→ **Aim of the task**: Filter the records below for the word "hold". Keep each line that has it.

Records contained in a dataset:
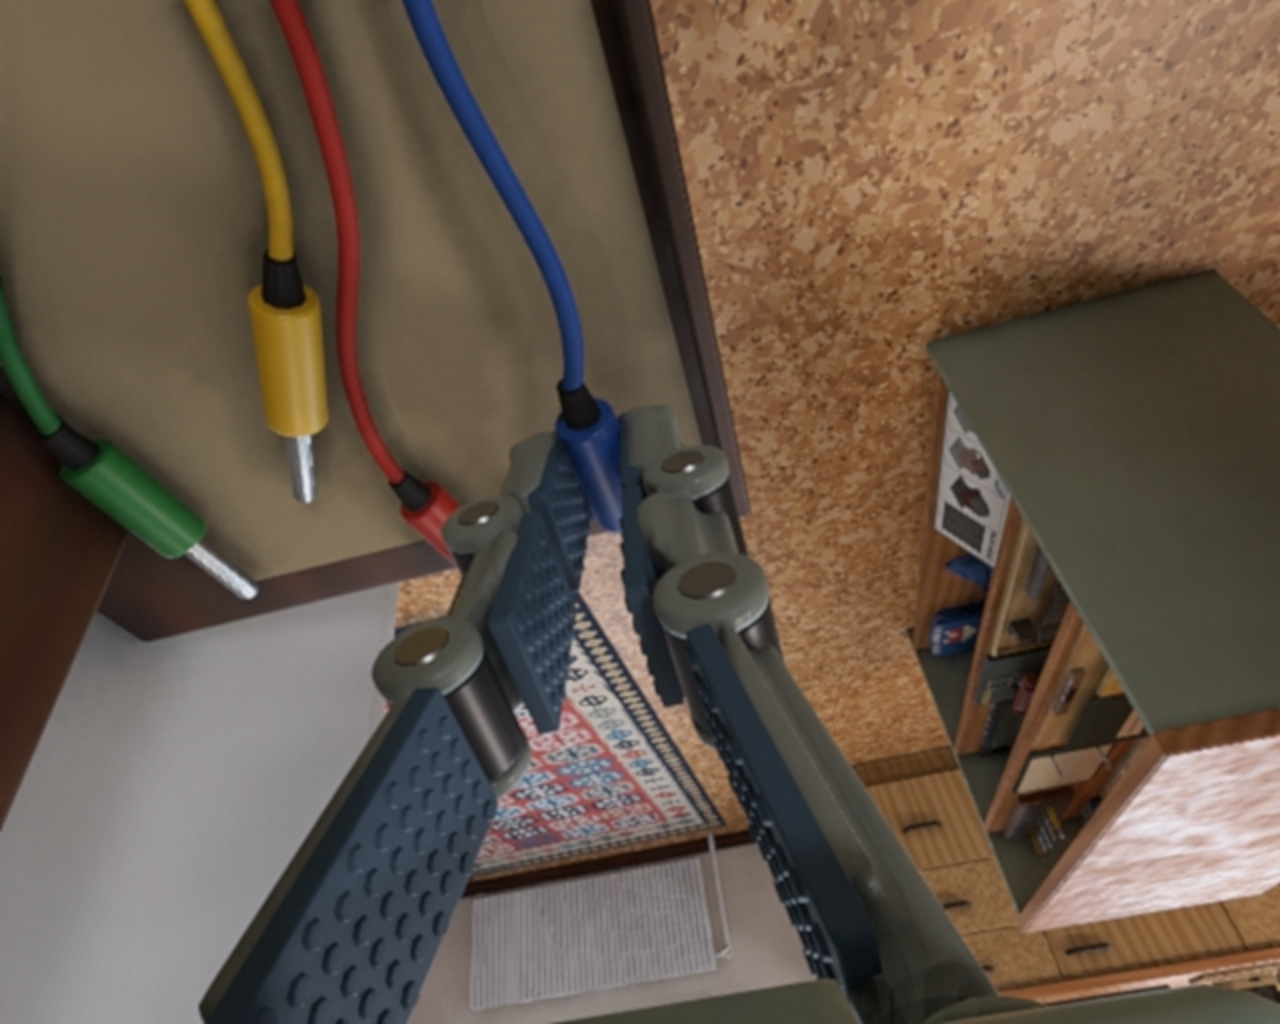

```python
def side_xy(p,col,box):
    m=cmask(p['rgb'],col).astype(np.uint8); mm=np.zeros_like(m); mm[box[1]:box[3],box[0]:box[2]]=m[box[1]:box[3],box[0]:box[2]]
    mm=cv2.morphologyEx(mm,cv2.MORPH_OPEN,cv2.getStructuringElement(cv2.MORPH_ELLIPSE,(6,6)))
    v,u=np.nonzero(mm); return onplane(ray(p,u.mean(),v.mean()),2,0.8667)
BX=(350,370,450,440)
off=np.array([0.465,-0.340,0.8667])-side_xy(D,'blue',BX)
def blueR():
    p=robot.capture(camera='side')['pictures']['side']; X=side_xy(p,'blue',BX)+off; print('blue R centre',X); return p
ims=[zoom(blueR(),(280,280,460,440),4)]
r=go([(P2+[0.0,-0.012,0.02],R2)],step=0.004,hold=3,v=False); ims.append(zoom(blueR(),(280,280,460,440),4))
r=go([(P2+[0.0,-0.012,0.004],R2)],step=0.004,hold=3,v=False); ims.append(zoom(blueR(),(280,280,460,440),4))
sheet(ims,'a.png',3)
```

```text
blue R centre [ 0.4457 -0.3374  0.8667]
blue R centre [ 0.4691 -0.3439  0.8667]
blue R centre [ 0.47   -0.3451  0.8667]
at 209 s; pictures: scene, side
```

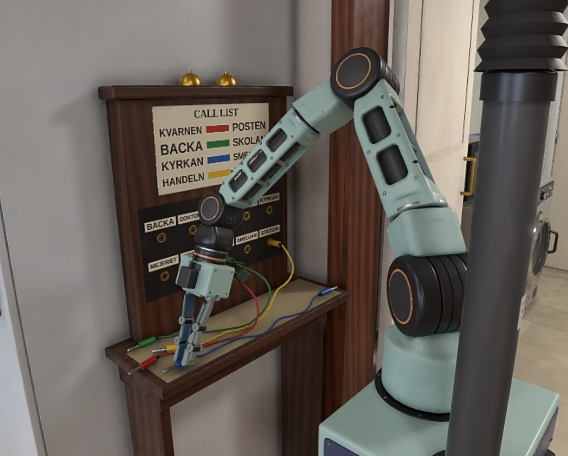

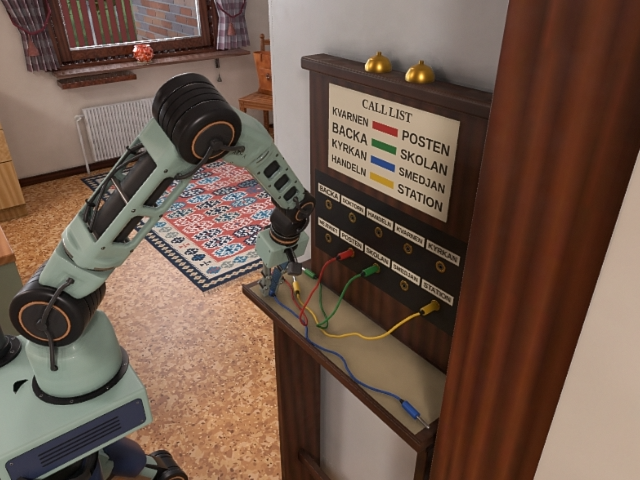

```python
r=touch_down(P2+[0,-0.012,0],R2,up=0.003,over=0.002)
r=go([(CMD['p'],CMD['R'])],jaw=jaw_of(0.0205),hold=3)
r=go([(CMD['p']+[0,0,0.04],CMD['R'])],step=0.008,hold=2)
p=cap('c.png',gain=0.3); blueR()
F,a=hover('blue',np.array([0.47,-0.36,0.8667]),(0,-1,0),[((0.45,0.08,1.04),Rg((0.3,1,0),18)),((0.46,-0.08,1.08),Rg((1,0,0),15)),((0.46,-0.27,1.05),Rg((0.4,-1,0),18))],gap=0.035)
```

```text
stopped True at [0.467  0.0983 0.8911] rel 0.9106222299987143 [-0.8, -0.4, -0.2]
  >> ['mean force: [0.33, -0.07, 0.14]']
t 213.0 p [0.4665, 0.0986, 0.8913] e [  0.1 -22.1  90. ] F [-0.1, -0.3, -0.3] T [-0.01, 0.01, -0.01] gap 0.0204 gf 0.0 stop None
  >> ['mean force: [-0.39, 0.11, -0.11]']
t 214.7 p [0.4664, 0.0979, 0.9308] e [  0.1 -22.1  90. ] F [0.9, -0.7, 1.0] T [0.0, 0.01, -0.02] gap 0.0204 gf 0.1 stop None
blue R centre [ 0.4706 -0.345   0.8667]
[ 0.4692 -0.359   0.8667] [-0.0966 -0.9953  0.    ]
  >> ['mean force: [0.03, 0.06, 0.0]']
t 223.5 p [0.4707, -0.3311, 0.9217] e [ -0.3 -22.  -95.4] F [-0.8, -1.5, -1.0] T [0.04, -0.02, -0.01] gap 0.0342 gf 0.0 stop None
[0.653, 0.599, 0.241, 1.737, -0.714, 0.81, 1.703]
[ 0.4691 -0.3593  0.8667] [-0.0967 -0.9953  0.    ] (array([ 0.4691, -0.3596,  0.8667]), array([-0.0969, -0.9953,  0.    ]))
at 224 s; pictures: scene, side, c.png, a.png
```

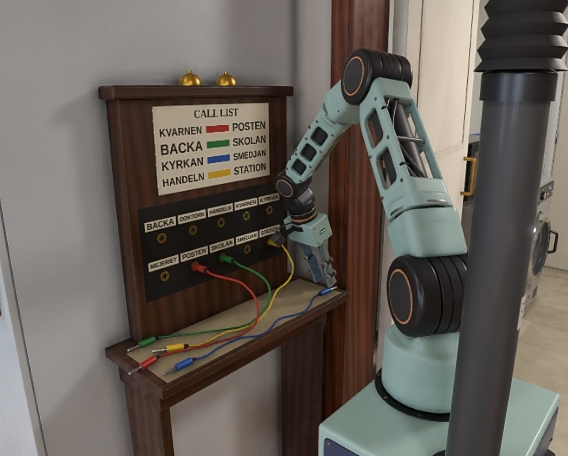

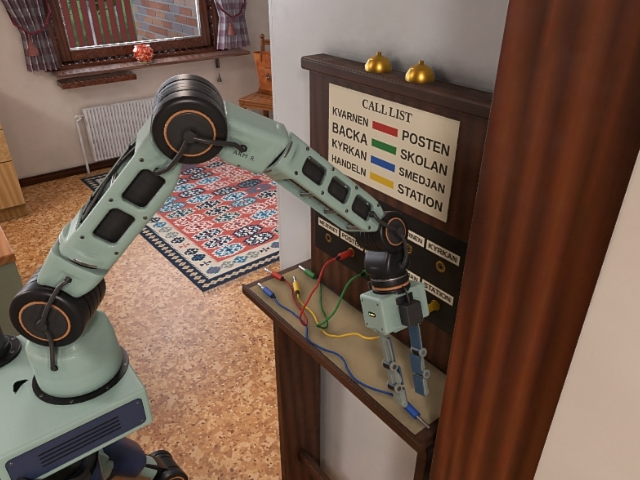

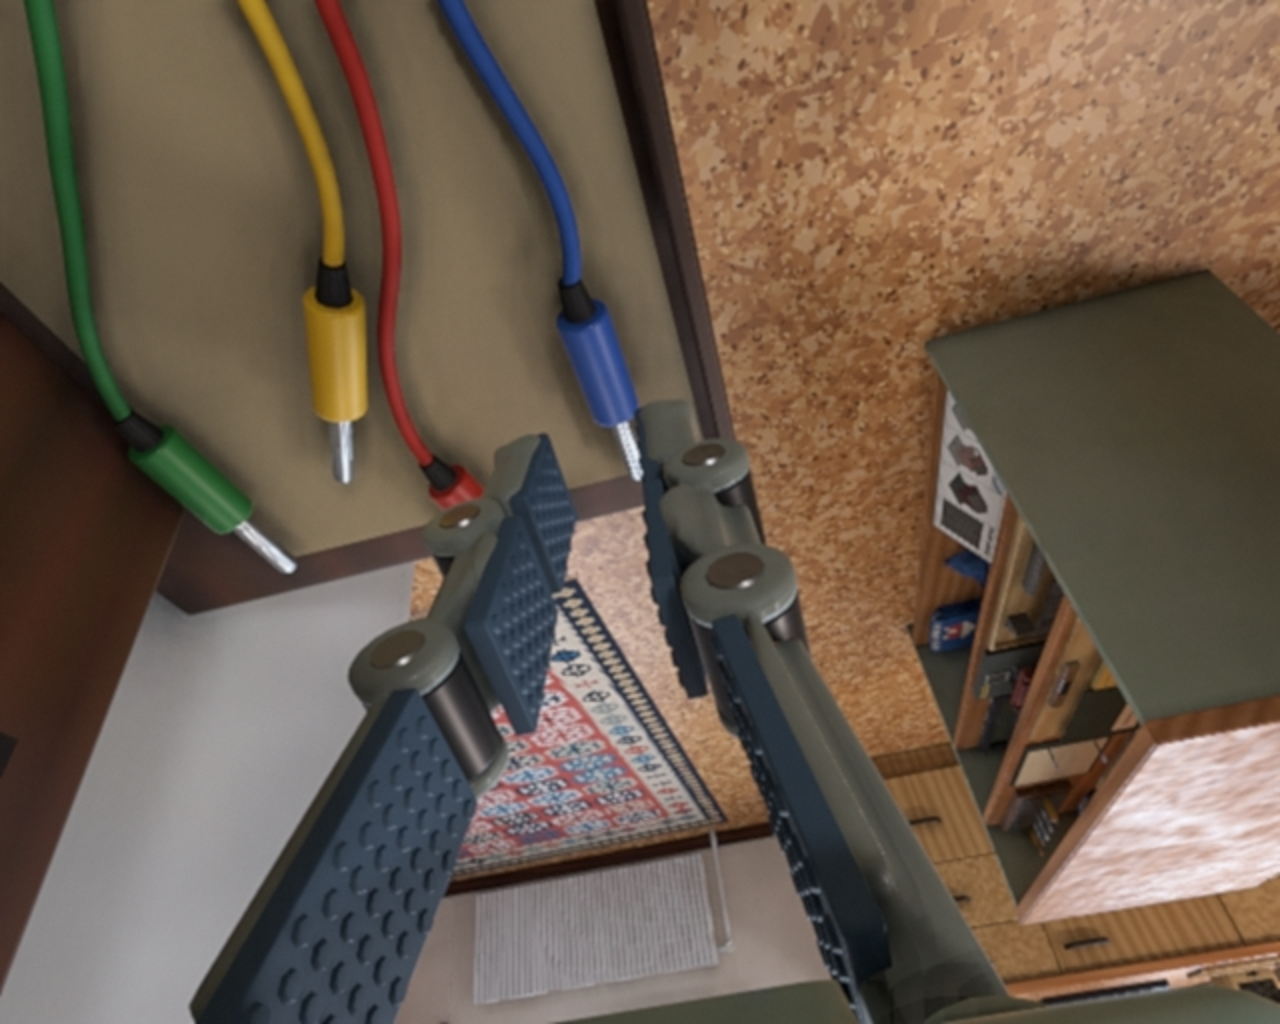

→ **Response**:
r=go([(P2+[0.0,-0.012,0.02],R2)],step=0.004,hold=3,v=False); ims.append(zoom(blueR(),(280,280,460,440),4))
r=go([(P2+[0.0,-0.012,0.004],R2)],step=0.004,hold=3,v=False); ims.append(zoom(blueR(),(280,280,460,440),4))
r=go([(CMD['p'],CMD['R'])],jaw=jaw_of(0.0205),hold=3)
r=go([(CMD['p']+[0,0,0.04],CMD['R'])],step=0.008,hold=2)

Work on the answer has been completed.